Reputation: 83
This is pretty strange (admitedly, this is my first attempt with python / sqlite), but I can seem to get all of the rows if I do a fetchAll(), but other than that - no matter what I try, always ends up in the db only returning the first row - the second iteration stops because a null is returned. Wondering if there is something wrong with how I am coding this up in python? The db seems ok..
con = sqlite3.connect('backup.db')
con.row_factory = sqlite3.Row
cur = con.cursor()
cur.execute('select * from tb1;')
for row in cur:
try:
# row = dataCur.fetchone()
#if row == None: break
print type(row)
print ' Starting on: %i' % row[0]
cleaner = Cleaner(scripts=True, remove_tags=['img'], embedded=True)
try:
cleaned = cleaner.clean_html(row[2]) #data stored in second col
cur.execute('update tb1 set data = ? where id = ?;', (cleaned, row[0]))
except AttributeError:
print 'Attribute error'
print ' Ended on: %i' % row[0]
except IOError:
print 'IOexception'
Upvotes: 5
Views: 2107
Reputation: 586
You have to execute a command/SQL query before each time you fetch data. fetchall()
, fetchone()
, etc. only grab what's is already executed; therefore when you execute once you can't fetch more than once unless you have already executed a query.
Upvotes: 1
Reputation: 4727
If I'm not mistaken, the second time you call execute on a Cursor, the result of the previous call is discarded.

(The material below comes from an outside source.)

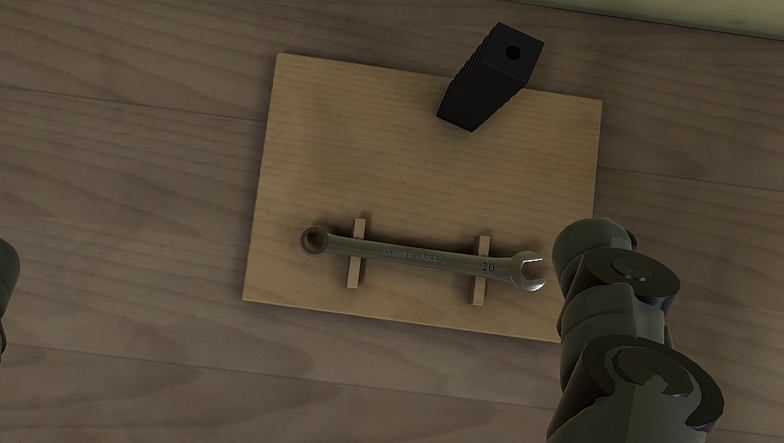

That's why you can use fetchall, because that returns all the results, before you call execute again.
For the update, use a second Cursor, to avoid invalidating the results on the first.
Upvotes: 3
Reputation: 838116
You are reusing the same cursor to execute two different queries. Try using two different cursors and see if that solves your problem.